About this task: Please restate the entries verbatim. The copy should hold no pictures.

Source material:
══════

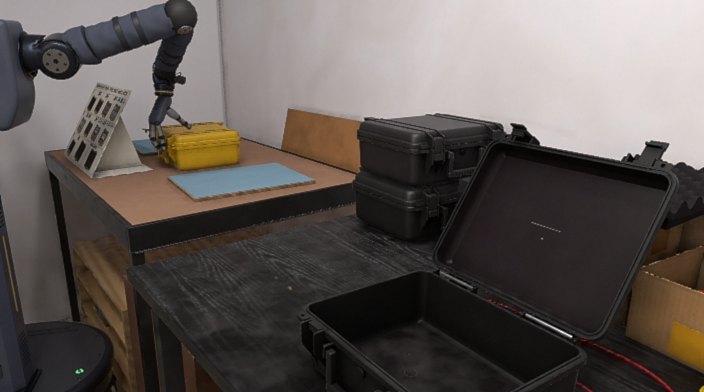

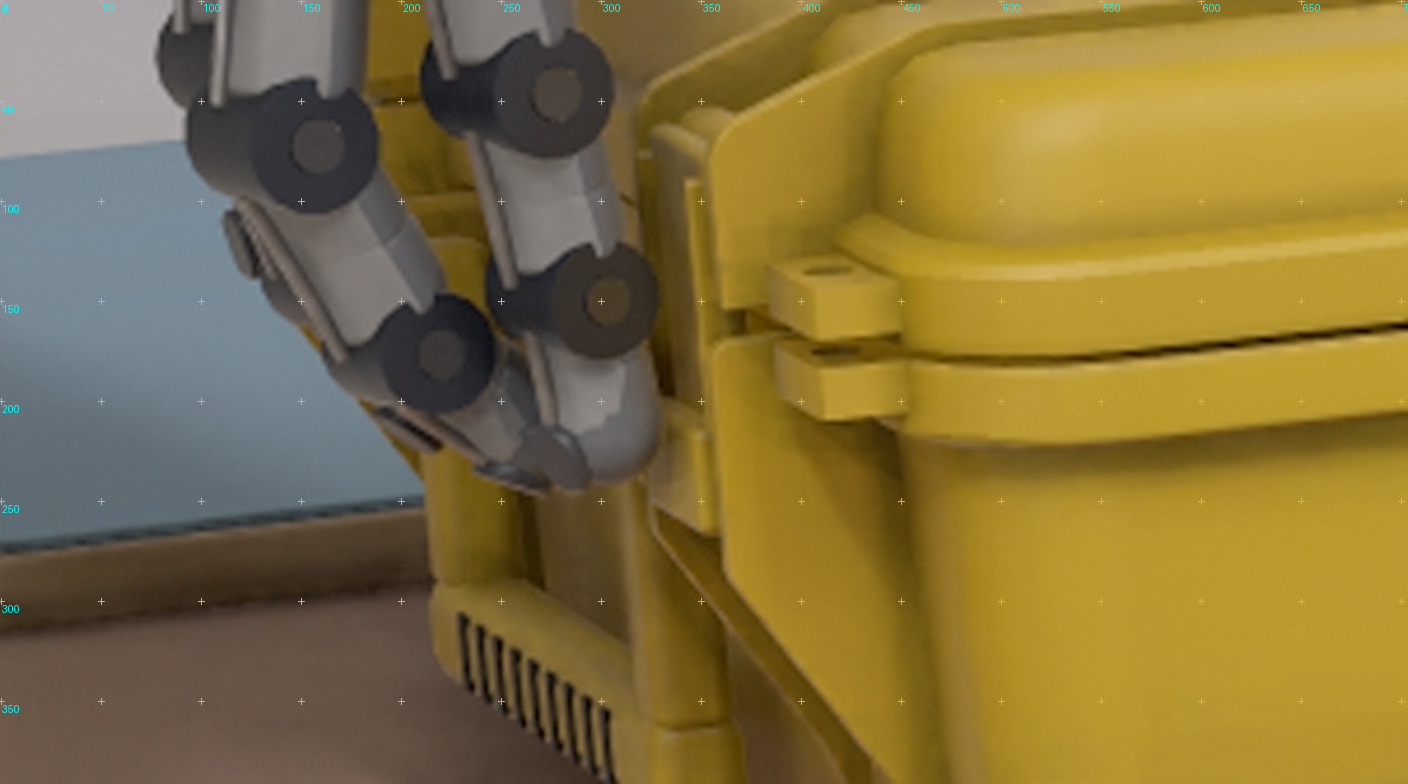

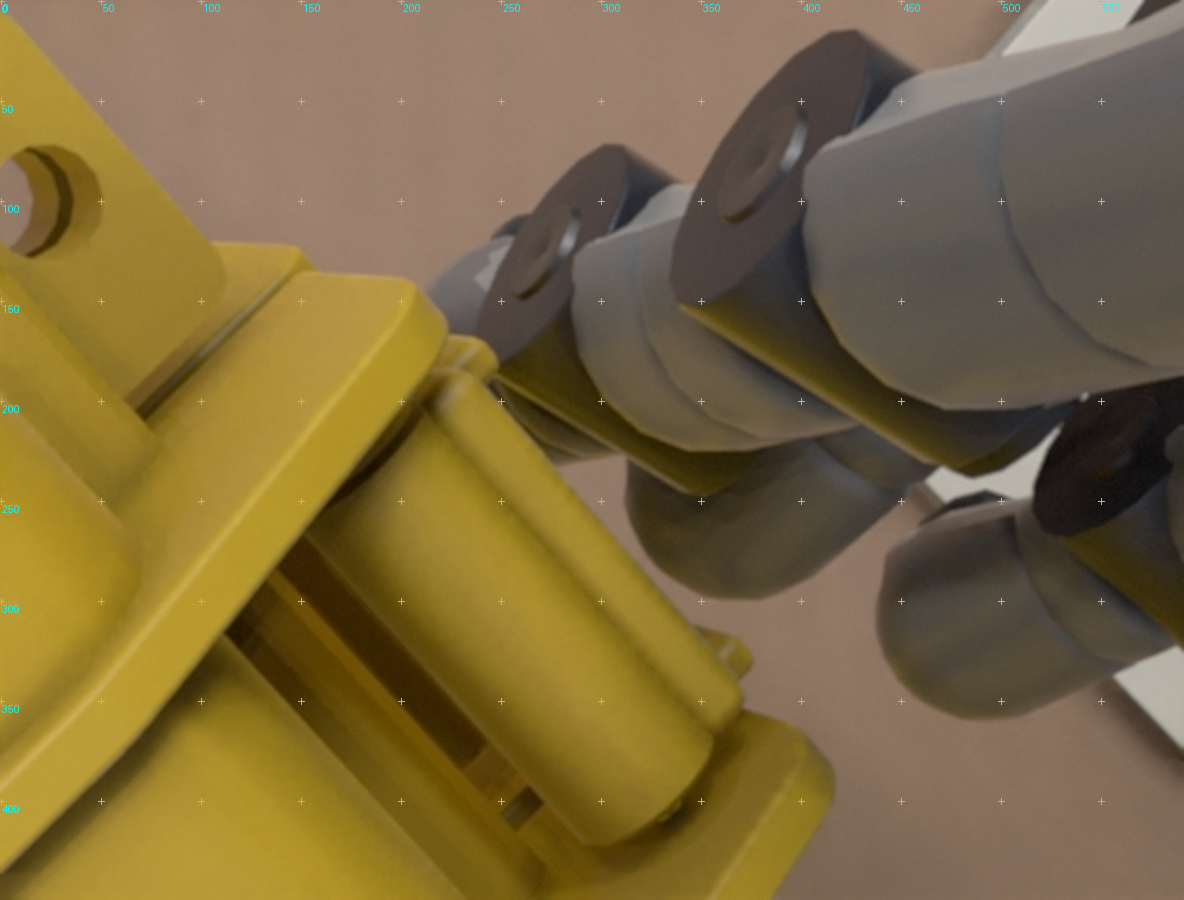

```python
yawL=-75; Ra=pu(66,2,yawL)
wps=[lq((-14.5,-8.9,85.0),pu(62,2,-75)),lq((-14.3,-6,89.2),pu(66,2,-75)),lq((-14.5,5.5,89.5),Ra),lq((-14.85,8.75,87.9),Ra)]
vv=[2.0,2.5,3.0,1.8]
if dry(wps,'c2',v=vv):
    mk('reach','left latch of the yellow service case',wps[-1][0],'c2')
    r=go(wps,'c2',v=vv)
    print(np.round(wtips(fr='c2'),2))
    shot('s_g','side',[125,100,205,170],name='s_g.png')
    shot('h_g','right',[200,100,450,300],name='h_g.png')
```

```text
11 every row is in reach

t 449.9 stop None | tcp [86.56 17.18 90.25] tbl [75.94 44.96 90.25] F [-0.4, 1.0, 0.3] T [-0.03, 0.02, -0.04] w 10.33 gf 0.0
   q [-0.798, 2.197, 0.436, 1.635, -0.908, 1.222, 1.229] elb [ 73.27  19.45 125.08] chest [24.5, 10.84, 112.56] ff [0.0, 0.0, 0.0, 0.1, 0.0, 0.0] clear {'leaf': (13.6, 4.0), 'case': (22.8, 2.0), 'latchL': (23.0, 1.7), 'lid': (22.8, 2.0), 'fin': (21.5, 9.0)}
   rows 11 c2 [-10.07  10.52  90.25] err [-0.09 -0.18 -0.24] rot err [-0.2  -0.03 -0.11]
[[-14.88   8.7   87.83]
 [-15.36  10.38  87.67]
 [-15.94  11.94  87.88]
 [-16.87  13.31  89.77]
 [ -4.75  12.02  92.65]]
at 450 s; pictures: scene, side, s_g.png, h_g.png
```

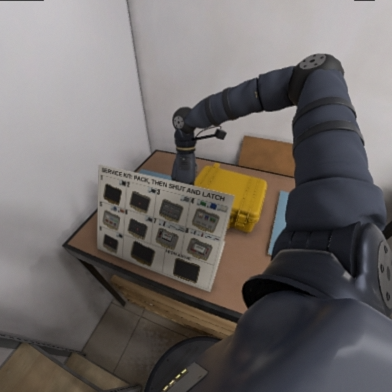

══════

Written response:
```python
yawL=-75; Ra=pu(66,2,yawL)
wps=[lq((-14.5,-8.9,85.0),pu(62,2,-75)),lq((-14.3,-6,89.2),pu(66,2,-75)),lq((-14.5,5.5,89.5),Ra),lq((-14.85,8.75,87.9),Ra)]
vv=[2.0,2.5,3.0,1.8]
if dry(wps,'c2',v=vv):
    mk('reach','left latch of the yellow service case',wps[-1][0],'c2')
    r=go(wps,'c2',v=vv)
    print(np.round(wtips(fr='c2'),2))
    shot('s_g','side',[125,100,205,170],name='s_g.png')
    shot('h_g','right',[200,100,450,300],name='h_g.png')
```

```text
11 every row is in reach

t 449.9 stop None | tcp [86.56 17.18 90.25] tbl [75.94 44.96 90.25] F [-0.4, 1.0, 0.3] T [-0.03, 0.02, -0.04] w 10.33 gf 0.0
   q [-0.798, 2.197, 0.436, 1.635, -0.908, 1.222, 1.229] elb [ 73.27  19.45 125.08] chest [24.5, 10.84, 112.56] ff [0.0, 0.0, 0.0, 0.1, 0.0, 0.0] clear {'leaf': (13.6, 4.0), 'case': (22.8, 2.0), 'latchL': (23.0, 1.7), 'lid': (22.8, 2.0), 'fin': (21.5, 9.0)}
   rows 11 c2 [-10.07  10.52  90.25] err [-0.09 -0.18 -0.24] rot err [-0.2  -0.03 -0.11]
[[-14.88   8.7   87.83]
 [-15.36  10.38  87.67]
 [-15.94  11.94  87.88]
 [-16.87  13.31  89.77]
 [ -4.75  12.02  92.65]]
at 450 s; pictures: scene, side, s_g.png, h_g.png
```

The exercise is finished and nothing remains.